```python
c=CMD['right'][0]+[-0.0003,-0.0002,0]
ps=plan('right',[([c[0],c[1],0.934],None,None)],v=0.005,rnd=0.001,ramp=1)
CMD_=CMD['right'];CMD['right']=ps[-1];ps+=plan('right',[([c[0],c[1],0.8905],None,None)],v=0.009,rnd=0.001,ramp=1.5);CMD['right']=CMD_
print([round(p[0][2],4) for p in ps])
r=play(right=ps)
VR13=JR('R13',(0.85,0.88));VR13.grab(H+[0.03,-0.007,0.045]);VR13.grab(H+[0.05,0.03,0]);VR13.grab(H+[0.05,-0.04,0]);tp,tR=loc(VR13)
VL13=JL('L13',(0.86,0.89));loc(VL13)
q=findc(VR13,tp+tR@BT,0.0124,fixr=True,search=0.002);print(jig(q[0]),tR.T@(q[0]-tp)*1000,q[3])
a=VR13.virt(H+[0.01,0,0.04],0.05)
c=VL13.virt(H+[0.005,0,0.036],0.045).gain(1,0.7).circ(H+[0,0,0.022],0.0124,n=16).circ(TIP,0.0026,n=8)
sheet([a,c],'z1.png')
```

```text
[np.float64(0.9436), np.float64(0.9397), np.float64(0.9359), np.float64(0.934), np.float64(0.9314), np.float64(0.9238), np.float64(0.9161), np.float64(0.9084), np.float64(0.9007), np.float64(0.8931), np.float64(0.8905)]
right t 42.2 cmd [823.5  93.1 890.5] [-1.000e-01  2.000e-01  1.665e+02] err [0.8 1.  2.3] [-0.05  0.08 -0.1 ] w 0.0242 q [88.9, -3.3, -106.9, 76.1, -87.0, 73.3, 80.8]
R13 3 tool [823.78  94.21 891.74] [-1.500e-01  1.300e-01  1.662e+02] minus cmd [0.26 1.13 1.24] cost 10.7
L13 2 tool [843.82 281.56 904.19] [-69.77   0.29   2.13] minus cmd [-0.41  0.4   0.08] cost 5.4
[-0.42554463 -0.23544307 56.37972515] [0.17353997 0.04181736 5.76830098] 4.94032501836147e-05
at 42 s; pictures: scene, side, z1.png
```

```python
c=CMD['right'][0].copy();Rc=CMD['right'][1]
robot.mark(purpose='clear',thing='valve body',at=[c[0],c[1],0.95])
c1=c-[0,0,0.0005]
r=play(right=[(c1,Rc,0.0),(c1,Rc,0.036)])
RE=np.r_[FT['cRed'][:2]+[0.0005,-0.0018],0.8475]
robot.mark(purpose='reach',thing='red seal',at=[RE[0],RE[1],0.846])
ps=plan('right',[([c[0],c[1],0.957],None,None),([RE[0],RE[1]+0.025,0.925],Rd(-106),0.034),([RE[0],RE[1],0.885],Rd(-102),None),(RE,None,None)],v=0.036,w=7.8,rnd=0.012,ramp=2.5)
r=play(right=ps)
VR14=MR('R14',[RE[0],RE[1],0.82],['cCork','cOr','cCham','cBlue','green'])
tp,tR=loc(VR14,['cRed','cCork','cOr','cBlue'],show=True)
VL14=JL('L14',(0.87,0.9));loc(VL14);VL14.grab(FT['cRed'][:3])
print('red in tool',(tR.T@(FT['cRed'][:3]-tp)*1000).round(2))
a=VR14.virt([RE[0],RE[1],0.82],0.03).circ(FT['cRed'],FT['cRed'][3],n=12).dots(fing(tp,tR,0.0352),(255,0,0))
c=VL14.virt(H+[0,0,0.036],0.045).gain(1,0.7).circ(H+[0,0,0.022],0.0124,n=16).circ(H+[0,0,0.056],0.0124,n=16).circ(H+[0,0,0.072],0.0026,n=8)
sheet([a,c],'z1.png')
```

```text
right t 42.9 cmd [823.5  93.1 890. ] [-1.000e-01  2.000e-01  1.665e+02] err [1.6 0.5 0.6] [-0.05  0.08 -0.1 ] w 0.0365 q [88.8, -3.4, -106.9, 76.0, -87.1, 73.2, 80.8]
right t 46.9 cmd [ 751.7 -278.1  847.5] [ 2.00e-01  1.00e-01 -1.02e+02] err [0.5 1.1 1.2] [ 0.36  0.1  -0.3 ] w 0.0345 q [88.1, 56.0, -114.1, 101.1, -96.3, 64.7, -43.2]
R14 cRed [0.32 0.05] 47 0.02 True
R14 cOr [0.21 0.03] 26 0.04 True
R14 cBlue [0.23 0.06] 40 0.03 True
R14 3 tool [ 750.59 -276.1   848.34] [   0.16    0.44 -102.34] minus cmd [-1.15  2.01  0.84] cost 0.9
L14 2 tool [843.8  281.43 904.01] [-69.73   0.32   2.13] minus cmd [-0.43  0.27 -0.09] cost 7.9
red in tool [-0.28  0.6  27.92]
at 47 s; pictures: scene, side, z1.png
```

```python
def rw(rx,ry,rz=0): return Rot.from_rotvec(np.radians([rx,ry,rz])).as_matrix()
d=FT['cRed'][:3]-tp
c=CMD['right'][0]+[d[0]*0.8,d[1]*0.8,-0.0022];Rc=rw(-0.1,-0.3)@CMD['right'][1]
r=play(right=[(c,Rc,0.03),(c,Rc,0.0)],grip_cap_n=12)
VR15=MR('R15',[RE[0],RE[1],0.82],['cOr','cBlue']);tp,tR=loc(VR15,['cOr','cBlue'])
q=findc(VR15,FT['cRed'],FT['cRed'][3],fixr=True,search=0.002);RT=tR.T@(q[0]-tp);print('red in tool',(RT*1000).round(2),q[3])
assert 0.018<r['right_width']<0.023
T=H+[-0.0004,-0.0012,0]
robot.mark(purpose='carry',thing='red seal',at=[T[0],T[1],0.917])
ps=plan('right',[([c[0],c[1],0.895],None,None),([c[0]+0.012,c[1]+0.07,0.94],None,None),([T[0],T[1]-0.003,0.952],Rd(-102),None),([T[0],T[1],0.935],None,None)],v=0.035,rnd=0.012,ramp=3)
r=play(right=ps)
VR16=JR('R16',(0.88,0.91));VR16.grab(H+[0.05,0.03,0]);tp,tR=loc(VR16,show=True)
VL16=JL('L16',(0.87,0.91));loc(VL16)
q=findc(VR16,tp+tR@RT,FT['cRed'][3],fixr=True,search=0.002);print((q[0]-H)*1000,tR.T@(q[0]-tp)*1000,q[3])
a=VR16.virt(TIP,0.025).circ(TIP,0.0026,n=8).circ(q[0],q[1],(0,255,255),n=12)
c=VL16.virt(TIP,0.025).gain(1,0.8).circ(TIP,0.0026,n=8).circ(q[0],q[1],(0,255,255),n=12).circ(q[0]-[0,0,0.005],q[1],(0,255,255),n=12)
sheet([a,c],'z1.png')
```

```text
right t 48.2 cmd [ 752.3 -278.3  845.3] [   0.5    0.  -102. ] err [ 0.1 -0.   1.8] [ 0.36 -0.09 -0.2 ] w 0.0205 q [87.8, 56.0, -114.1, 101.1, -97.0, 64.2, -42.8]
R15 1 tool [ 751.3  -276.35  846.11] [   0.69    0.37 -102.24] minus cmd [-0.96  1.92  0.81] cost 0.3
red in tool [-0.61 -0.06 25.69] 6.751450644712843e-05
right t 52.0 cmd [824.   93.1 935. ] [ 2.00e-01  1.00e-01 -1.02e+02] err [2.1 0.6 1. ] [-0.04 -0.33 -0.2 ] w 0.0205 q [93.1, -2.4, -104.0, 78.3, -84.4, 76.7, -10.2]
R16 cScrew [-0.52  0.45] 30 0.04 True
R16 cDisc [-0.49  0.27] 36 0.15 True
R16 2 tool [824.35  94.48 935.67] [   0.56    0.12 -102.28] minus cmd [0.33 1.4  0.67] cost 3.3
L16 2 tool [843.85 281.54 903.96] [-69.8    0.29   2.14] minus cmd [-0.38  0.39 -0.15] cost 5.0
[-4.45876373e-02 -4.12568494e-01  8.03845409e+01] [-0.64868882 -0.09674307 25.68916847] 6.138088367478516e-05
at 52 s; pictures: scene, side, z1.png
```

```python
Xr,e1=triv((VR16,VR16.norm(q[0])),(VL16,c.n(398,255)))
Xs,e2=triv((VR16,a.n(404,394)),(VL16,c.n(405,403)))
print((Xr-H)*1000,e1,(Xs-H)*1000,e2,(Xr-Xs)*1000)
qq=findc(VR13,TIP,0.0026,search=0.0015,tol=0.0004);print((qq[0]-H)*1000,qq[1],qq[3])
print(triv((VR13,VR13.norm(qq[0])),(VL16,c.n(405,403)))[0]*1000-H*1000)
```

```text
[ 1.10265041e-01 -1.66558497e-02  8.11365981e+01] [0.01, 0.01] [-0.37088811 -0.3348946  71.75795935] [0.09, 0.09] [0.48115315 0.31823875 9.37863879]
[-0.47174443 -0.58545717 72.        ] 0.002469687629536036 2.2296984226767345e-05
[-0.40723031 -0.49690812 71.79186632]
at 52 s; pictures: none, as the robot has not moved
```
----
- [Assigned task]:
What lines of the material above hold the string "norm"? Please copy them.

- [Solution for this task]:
Xr,e1=triv((VR16,VR16.norm(q[0])),(VL16,c.n(398,255)))
print(triv((VR13,VR13.norm(qq[0])),(VL16,c.n(405,403)))[0]*1000-H*1000)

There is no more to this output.